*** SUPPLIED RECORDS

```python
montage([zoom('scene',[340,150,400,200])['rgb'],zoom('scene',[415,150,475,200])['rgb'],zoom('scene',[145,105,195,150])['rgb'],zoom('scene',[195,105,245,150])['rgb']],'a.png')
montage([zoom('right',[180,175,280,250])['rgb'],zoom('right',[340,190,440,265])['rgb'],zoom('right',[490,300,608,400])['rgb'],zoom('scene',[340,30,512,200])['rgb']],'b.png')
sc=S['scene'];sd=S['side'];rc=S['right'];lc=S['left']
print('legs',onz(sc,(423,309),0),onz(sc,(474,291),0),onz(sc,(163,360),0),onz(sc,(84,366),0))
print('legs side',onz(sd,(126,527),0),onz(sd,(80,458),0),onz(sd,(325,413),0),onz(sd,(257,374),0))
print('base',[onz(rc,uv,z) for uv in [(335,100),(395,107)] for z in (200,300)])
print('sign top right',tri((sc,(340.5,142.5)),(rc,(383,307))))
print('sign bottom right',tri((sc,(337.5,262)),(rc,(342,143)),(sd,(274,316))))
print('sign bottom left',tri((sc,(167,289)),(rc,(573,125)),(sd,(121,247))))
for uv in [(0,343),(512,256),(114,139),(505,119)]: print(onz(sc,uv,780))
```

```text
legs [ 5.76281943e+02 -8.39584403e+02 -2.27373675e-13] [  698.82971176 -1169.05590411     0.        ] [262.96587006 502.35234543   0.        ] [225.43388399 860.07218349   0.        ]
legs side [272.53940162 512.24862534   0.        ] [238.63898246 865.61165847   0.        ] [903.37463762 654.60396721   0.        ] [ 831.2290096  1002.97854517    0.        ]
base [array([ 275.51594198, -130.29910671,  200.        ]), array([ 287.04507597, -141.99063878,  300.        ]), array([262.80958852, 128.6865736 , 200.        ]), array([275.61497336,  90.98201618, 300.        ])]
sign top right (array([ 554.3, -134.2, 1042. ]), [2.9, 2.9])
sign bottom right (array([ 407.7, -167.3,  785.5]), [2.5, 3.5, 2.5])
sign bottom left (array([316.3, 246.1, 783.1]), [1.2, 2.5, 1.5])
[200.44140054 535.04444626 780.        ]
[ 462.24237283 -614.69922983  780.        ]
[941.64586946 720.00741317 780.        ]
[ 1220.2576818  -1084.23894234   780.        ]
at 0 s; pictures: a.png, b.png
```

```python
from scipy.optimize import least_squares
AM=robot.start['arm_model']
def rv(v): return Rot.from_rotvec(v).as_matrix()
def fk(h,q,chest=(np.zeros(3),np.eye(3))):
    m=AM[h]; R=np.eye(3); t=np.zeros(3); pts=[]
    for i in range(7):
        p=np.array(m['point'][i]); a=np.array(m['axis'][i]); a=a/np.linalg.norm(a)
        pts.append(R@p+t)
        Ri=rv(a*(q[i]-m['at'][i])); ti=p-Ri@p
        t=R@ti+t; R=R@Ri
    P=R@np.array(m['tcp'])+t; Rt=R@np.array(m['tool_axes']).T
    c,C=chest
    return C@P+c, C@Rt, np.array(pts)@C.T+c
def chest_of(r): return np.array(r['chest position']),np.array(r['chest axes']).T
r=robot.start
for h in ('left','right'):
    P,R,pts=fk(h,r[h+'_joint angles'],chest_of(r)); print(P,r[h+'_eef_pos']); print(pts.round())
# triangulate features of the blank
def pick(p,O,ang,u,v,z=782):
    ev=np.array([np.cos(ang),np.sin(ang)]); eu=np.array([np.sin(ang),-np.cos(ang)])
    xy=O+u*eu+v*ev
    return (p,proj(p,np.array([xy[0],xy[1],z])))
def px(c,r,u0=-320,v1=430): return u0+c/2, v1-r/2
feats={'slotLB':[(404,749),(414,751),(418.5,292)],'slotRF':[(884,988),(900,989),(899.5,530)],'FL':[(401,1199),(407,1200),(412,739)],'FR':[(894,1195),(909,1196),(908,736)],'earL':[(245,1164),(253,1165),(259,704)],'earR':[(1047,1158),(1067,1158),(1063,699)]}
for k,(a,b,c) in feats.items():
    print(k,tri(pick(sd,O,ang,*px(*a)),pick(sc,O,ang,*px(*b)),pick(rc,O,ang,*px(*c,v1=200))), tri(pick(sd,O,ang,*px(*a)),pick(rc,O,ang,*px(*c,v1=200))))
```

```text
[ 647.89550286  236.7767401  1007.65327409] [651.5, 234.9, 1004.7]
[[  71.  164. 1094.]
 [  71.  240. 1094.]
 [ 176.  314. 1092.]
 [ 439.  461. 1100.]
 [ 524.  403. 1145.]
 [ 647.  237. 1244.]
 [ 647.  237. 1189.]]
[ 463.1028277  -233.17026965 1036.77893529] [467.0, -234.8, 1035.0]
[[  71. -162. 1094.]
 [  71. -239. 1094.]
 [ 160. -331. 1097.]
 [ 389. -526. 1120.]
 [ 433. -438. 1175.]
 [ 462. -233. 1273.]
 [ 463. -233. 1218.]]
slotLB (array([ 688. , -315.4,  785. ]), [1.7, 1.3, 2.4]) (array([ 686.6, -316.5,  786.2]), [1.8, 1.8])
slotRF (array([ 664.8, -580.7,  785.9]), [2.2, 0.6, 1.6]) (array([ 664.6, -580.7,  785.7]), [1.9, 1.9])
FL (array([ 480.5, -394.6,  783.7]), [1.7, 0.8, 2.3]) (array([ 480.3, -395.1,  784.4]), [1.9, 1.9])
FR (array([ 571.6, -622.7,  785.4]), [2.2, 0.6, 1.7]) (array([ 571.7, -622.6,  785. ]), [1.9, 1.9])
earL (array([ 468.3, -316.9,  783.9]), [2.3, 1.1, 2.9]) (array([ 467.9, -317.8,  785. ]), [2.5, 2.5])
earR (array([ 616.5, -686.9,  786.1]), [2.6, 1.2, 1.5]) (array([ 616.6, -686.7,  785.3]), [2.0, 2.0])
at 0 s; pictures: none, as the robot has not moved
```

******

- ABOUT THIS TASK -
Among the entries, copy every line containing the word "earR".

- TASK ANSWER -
feats={'slotLB':[(404,749),(414,751),(418.5,292)],'slotRF':[(884,988),(900,989),(899.5,530)],'FL':[(401,1199),(407,1200),(412,739)],'FR':[(894,1195),(909,1196),(908,736)],'earL':[(245,1164),(253,1165),(259,704)],'earR':[(1047,1158),(1067,1158),(1063,699)]}
earR (array([ 616.5, -686.9,  786.1]), [2.6, 1.2, 1.5]) (array([ 616.6, -686.7,  785.3]), [2.0, 2.0])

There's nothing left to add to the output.